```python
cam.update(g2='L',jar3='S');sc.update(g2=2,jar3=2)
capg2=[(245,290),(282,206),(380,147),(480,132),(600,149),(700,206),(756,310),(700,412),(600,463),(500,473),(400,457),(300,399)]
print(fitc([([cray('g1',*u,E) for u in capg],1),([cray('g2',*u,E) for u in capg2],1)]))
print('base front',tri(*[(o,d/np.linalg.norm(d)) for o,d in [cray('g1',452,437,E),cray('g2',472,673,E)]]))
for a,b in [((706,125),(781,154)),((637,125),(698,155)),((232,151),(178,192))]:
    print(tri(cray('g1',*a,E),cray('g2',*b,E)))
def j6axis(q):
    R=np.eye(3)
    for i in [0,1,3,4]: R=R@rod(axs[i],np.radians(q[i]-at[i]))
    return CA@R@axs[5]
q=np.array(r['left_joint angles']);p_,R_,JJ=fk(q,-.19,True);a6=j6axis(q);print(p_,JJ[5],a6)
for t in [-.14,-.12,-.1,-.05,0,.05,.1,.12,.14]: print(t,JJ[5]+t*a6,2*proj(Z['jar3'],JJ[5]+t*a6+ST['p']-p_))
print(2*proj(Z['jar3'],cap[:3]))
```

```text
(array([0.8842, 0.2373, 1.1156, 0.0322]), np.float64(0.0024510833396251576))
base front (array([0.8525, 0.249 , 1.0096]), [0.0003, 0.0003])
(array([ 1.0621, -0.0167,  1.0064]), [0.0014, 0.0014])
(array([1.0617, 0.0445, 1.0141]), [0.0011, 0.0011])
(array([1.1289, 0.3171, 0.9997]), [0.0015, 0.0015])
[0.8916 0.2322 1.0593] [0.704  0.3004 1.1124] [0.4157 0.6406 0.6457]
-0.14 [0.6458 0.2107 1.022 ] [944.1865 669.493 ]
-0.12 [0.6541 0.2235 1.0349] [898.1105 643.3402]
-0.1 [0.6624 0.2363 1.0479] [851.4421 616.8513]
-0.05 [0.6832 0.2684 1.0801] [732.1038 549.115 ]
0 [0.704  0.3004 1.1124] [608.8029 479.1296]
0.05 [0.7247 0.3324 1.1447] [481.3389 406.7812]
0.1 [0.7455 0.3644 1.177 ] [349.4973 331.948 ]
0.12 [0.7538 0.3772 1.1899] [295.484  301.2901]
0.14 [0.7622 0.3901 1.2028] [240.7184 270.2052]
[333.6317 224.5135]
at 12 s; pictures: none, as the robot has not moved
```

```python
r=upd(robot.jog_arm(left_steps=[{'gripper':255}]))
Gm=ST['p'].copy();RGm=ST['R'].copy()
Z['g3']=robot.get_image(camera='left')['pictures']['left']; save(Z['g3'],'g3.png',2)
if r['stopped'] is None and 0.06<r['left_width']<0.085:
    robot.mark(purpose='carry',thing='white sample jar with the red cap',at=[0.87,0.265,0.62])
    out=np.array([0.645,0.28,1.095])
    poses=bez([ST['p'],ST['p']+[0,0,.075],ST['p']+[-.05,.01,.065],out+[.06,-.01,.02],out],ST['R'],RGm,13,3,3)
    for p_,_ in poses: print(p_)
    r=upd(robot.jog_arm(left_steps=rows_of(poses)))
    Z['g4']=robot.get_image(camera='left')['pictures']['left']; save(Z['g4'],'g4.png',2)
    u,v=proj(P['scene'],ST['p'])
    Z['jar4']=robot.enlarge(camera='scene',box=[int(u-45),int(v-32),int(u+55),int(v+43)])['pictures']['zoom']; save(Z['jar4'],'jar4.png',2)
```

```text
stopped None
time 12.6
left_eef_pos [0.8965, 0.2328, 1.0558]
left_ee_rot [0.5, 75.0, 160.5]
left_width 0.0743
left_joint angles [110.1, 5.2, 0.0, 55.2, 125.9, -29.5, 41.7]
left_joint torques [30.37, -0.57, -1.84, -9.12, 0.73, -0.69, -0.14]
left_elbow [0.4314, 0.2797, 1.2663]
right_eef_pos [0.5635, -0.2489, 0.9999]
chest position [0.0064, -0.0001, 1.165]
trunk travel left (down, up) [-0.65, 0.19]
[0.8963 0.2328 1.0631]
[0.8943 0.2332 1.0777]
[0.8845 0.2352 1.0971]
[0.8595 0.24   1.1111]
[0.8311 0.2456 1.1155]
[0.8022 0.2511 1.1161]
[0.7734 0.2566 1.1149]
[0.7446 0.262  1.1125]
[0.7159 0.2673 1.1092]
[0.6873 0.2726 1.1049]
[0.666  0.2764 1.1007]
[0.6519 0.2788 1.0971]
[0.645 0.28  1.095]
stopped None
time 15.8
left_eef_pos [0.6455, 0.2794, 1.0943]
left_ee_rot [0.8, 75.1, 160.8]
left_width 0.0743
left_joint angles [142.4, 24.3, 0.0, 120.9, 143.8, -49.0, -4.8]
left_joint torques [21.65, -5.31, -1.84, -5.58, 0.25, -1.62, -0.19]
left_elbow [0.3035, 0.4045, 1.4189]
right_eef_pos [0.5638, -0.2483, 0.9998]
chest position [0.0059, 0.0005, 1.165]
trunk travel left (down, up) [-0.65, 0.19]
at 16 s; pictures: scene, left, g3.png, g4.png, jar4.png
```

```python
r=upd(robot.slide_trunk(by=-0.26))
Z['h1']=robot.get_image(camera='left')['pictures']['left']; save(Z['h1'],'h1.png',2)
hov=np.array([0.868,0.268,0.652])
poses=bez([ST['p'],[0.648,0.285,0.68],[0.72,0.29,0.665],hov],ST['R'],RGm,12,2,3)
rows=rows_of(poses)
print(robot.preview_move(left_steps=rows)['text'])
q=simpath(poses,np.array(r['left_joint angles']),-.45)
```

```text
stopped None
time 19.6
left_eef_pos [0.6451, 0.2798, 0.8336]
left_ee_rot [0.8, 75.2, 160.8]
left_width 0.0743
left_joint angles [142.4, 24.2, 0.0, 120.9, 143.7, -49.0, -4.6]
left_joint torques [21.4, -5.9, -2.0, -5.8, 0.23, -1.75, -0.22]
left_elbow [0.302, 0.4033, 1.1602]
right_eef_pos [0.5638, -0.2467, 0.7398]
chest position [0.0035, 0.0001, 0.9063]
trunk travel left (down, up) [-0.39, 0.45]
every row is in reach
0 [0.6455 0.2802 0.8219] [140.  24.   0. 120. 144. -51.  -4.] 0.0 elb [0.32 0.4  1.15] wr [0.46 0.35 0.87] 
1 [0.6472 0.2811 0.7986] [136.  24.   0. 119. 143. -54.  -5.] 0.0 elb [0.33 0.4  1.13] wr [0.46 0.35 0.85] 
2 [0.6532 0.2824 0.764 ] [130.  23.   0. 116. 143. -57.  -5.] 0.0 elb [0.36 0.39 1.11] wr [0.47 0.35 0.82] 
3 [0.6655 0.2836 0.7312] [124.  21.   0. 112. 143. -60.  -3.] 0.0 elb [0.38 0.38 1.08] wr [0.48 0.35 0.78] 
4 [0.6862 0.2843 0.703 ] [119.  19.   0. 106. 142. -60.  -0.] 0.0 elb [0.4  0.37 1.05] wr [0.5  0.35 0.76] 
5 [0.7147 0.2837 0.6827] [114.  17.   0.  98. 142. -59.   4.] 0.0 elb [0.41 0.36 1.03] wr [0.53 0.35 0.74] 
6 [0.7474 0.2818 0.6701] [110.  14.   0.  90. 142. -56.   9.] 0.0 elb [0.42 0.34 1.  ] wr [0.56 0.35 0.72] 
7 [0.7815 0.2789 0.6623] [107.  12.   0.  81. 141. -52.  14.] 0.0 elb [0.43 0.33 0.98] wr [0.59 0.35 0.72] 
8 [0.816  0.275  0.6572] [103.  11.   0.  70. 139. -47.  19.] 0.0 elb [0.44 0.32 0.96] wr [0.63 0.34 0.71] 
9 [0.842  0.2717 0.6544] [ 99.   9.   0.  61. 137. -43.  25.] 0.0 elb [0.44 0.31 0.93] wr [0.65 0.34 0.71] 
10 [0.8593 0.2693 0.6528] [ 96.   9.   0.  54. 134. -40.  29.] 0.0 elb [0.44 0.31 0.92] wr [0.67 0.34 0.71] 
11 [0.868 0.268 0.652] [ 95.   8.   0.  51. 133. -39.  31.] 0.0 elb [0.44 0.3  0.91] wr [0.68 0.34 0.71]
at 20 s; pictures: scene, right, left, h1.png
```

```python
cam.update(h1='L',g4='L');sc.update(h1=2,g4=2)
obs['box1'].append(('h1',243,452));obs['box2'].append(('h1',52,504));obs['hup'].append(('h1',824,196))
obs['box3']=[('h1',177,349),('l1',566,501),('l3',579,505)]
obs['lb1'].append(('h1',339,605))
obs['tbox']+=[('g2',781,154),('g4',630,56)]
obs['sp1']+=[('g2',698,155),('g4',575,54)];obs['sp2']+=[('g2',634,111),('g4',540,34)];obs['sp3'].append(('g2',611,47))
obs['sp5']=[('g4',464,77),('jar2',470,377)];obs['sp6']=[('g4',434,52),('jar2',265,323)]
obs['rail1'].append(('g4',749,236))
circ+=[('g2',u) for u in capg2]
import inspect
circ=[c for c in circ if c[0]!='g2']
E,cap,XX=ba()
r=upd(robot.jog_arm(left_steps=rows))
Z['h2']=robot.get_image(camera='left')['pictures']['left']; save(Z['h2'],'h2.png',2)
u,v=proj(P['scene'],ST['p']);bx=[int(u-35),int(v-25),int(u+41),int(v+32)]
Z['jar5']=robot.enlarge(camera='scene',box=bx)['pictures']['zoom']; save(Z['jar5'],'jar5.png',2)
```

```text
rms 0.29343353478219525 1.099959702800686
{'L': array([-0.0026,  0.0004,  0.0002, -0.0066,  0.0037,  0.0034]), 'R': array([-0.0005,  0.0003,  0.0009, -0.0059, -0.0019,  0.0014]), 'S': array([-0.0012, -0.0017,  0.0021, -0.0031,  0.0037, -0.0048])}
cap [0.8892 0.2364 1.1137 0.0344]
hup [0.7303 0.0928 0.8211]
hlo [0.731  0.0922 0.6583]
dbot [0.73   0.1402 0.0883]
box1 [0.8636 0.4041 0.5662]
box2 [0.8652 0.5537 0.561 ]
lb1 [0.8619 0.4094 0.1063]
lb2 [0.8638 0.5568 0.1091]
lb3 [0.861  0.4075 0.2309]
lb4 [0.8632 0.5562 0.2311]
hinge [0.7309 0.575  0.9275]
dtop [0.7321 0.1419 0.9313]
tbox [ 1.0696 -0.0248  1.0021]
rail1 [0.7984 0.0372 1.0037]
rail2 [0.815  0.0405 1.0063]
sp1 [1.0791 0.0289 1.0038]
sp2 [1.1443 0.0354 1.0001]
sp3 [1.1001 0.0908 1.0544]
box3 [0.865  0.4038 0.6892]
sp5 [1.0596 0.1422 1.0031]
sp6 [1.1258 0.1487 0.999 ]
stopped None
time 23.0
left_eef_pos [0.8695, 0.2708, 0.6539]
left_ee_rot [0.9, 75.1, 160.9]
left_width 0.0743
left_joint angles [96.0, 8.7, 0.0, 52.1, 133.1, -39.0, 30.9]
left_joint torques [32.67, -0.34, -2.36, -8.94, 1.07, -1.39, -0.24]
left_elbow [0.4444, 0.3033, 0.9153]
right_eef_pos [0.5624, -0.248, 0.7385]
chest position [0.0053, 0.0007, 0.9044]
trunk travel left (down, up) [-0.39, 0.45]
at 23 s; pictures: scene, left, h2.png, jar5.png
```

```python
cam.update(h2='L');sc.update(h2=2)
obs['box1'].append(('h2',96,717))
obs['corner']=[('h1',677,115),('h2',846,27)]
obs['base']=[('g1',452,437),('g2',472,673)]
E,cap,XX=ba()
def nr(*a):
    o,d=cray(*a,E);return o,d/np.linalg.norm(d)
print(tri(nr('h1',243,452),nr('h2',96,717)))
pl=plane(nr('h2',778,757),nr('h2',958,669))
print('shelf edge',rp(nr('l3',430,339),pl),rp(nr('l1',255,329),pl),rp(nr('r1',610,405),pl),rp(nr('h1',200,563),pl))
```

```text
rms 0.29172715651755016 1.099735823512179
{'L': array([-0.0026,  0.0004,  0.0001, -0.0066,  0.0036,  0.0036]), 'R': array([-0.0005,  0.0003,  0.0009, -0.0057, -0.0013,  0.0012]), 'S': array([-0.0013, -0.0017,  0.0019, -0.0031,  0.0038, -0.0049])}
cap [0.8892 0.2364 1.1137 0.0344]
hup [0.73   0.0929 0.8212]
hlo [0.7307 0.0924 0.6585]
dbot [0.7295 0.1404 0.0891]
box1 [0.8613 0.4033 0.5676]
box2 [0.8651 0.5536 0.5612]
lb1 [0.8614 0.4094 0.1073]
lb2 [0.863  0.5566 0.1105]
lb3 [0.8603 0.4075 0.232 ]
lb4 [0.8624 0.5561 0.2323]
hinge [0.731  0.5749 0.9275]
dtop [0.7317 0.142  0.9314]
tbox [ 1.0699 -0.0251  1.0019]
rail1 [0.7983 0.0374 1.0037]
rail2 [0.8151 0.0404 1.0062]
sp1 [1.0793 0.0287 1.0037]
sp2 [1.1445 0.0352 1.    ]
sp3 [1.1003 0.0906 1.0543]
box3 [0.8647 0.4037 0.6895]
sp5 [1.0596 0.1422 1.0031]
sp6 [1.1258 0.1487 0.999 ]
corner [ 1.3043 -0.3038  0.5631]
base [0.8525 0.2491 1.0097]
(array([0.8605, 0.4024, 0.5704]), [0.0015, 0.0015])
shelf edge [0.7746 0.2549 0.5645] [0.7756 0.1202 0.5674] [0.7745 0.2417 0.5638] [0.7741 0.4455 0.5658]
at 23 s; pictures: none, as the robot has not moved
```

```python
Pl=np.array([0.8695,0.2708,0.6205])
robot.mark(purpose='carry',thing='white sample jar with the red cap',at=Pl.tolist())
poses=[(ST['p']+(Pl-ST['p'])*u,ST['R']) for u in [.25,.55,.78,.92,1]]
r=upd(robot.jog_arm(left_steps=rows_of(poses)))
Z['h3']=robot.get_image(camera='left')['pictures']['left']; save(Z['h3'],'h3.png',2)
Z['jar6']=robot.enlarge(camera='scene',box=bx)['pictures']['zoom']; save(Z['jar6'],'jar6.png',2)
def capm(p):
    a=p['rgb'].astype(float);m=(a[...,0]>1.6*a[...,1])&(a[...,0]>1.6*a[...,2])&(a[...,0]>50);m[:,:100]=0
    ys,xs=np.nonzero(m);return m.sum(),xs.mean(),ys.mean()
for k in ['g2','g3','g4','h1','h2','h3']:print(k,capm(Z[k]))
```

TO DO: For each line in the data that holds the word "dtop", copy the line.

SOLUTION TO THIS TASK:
dtop [0.7321 0.1419 0.9313]
dtop [0.7317 0.142  0.9314]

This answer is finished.